IMHO, printf() isn’t the culprit. As you suggested, If I left printf() out and replace it with atomicAdd() (in order to show it as flag after kernel return to host), but I still have these 20% performance loss.
I measure code execution during #1 minute with samples evry #5 seconds on a reduced grid. This looks correct to be. I used the CUDA timing functions (cudaEventRecord(), …)
Timings were (unfortunately) not swapped. They are very counterintuitive, correct! The measurements are quite stable = <1% variation across multiple kernel calls.
Some more testing …
I noticed that my issue might be related to variable storage memory location. I added uint32_t c[32] together with option 3 to my OP snippet.
To summarize:
Option 1 - slow (printf of literal string)
Option 2 - fast (printf of *b)
Option 3 - slow (printf of *c)
b[] and c[] are both located in registers (to the best of my knowledge - how can I confirm this?). Option 3 (accesses c[]) is slower than Option 2 (accesses b[]). Notice that c[] is not used anymore when stuff_2 is processed. Could it be (?) that the compiler moved c[] from register to local memory after stuff_1 was completed? This would be my only possible explanation why calc_result(b)) is faster (registers) than calc_result(c)) (local memory).
Besides this, it still doesn’t explain why a simple printf("---") is so slow.
Note: b[] and c[] (arrays) are always in local memory. However I copied these to kernel variables, which reside in registers (e.g. uint32_t b0 = b[0]).

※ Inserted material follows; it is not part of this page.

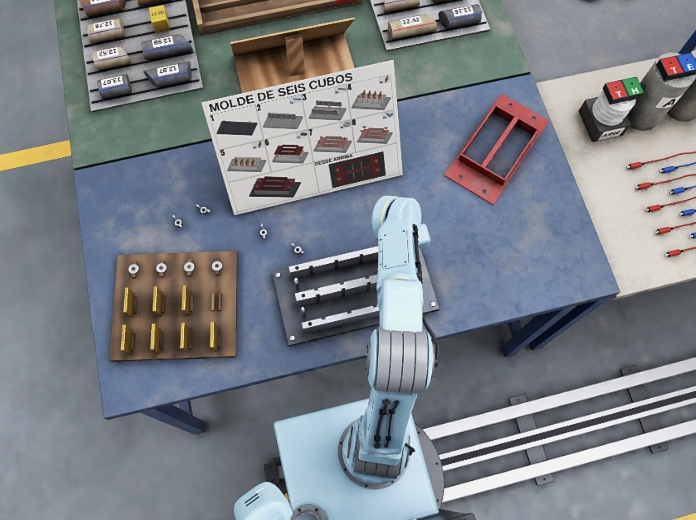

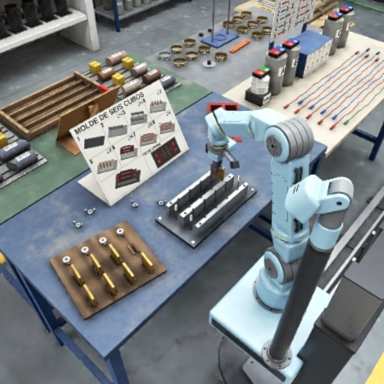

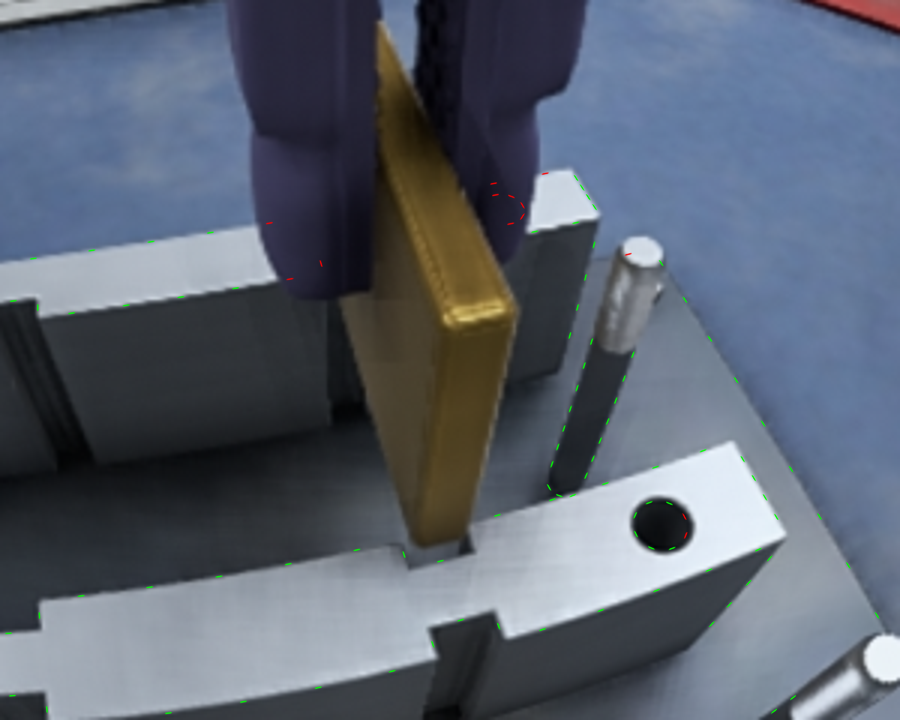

The if () at the end is keeping the compiler from dead stripping a lot of code. We are not clear if you have any side effects in the removed code. You can run all three options in Nsight Compute and use the baseline feature to compare the 3 variants. If you cannot easily detect the major difference on the Details page then I would recommend opening each report in a separate copy of Nsight Compute and manually comparing the rolled up counters in the Source View. Once you find a major difference in the source view you can inspect sub-sections of the SASS.